Jumat, 10 April 2015 21:06 WIB
417x ditampilkan Kepri Terkini

Ketua Umum PDIP Megawati Soekarnoputri resmi mengumumkan kepengurusan inti DPP PDIP periode 2015-2020. Ada hal unik yang dapat dilihat terkait kepengurusan inti partai moncong putih tersebut.



Selain terpentalnya nama Maruarar Sirait dan Effendi Simbolon, sorotan juga datang kepada dua nama pengurus PDIP. Keduanya adalah Ketua DPP bidang Pemenangan Pemilu Bambang Dwi Hartono atau akrab dipanggil Bambang DH dan Ketua bidan Ideologi dan Kaderisasi Idham Samawi.



Baik Bambang DH Maupun Idham Samawi saat ini masih berstatus sebagai tersangka. Bambang DH yang pernah menjadi wali kota dua periode (2002-2005 dan 2005-2010) dan kemudian rela menjadi wakil wali kota Surabaya (2010-2013) mendampingi Tri Rismaharini yang notabene bekas anak buahnya.


Bambang yang pernah maju sebagai calon gubernur Jatim pada 2013, terjerat kasus gratifikasi DPRD-Pemkot Surabaya sebesar Rp 720 juta.

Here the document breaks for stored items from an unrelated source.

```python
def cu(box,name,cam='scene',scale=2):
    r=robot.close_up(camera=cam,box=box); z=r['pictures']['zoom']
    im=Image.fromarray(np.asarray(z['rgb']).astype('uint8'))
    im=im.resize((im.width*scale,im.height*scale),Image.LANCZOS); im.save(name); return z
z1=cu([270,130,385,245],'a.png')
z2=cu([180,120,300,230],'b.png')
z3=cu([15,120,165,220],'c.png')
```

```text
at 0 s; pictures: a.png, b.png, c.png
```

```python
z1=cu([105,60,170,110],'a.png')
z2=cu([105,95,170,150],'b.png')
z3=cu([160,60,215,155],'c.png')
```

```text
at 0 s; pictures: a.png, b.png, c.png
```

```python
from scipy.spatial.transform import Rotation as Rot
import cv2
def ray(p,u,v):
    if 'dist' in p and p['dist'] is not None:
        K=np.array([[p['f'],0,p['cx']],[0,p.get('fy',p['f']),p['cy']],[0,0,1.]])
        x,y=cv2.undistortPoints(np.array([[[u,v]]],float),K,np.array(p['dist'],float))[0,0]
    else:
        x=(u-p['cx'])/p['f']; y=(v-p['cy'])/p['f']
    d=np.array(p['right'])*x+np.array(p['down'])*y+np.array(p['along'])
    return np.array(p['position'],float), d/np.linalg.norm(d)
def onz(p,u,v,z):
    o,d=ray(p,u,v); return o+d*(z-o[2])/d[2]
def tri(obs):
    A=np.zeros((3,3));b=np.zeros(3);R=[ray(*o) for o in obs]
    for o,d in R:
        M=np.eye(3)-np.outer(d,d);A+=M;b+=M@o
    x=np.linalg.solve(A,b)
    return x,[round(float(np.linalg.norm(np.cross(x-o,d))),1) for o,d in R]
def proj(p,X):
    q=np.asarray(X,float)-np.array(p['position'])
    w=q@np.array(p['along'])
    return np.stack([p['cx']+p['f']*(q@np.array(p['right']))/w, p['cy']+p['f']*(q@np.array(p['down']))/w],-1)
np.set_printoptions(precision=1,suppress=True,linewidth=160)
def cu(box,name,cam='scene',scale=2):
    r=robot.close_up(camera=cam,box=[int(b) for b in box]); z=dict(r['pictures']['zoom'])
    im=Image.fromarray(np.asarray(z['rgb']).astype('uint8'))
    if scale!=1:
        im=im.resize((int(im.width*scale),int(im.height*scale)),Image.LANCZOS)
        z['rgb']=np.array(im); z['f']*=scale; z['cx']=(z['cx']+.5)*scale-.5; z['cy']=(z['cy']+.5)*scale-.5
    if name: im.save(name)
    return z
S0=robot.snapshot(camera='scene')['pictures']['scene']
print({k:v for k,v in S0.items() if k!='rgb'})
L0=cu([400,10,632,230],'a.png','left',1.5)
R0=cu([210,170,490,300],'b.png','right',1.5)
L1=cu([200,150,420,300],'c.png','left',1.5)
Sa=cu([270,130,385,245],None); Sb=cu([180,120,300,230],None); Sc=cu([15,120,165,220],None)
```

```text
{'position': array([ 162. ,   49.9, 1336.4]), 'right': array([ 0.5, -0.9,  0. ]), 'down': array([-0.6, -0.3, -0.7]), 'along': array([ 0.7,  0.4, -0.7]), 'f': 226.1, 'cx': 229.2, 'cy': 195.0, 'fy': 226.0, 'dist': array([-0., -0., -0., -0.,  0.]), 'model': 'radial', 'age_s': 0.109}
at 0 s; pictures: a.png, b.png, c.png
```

Sejak November 2013, ia sudah ditetapkan sebagai tersangka oleh Ditreskrimsus Polda Jatim. Hanya saja, ia tidak ditahan Polda Jatim lantaran dinilai kooperatif selama pemeriksaan.



Sementara itu, Idham Samawi mantan bupati Bantul dua periode (1999–2004 dan 2005–2010) terjerat kasus dana hibah untuk Persiba Bantul sebanyak Rp 12,5 miliar. Hingga kini, kasusnya masih mandeg di Kejaksaan Tinggi Daerah Istimewa Yogyakarta (DIY).


Atas statusnya itu, meski pada Pileg 2014 meraih suara terbanyak kedua di Dapil DIY di bawah Hanafi Rais, ia tidak dilantik Komisi Pemilihan Umum (KPU) pada 1 Oktober lalu. Sehingga, Idham gagal menjadi anggota DPR dari Fraksi PDIP.